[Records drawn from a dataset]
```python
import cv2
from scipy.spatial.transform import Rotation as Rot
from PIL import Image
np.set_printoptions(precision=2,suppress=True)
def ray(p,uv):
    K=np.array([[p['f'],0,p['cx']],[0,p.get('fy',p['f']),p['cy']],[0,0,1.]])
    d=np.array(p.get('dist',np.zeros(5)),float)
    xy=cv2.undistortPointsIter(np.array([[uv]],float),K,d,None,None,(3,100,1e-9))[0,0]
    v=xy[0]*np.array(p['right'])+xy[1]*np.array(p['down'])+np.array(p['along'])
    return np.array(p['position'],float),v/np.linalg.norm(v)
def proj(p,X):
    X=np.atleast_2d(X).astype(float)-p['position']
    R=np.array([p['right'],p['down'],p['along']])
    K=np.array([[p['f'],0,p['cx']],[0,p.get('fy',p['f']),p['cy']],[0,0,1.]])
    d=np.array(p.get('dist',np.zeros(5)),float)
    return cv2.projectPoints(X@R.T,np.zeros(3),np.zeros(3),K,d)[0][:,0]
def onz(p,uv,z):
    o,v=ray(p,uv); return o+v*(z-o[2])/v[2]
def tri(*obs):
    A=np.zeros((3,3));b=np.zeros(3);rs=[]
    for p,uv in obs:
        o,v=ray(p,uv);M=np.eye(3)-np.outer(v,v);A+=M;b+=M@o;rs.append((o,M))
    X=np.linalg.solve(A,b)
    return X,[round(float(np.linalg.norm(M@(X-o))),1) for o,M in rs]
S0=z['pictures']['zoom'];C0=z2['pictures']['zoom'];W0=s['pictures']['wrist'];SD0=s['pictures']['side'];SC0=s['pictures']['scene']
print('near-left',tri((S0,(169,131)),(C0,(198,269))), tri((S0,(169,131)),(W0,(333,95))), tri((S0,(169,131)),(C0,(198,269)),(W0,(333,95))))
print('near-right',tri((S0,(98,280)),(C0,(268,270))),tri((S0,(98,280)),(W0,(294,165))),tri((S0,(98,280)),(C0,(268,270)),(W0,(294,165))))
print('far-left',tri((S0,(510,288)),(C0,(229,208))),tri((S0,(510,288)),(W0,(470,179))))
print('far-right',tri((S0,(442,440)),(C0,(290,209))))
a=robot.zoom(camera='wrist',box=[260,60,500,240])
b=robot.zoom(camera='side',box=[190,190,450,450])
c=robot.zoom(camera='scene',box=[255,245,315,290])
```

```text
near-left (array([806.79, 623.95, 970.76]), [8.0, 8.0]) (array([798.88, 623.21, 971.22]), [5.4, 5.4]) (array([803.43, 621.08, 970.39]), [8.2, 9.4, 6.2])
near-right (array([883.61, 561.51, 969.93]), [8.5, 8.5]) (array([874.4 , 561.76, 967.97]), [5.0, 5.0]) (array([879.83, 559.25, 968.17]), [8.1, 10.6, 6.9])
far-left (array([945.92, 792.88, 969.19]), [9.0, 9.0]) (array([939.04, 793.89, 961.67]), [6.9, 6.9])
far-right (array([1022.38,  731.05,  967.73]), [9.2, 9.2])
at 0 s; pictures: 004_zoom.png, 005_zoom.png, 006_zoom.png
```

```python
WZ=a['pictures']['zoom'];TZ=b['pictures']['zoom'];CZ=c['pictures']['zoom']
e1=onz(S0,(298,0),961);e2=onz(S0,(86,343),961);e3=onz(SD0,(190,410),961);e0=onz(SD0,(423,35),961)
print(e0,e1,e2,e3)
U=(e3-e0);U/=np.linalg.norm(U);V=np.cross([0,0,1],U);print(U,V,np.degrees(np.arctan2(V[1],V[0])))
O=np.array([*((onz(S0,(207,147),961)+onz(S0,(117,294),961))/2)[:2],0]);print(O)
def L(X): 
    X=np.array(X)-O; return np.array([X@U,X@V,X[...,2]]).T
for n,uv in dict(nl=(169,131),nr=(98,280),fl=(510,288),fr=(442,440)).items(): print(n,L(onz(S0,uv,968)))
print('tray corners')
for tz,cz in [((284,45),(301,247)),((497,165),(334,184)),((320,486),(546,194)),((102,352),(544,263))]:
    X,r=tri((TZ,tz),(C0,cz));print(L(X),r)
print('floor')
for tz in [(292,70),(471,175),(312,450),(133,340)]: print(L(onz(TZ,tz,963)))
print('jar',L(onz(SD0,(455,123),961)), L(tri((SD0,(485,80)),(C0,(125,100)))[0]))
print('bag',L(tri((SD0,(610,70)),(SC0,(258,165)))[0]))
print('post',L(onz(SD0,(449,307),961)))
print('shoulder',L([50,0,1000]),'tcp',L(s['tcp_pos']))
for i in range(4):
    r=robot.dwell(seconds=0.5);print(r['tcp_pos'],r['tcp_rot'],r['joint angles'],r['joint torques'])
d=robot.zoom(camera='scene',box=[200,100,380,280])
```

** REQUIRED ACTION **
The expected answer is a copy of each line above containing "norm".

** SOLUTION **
    return np.array(p['position'],float),v/np.linalg.norm(v)
    return X,[round(float(np.linalg.norm(M@(X-o))),1) for o,M in rs]
U=(e3-e0);U/=np.linalg.norm(U);V=np.cross([0,0,1],U);print(U,V,np.degrees(np.arctan2(V[1],V[0])))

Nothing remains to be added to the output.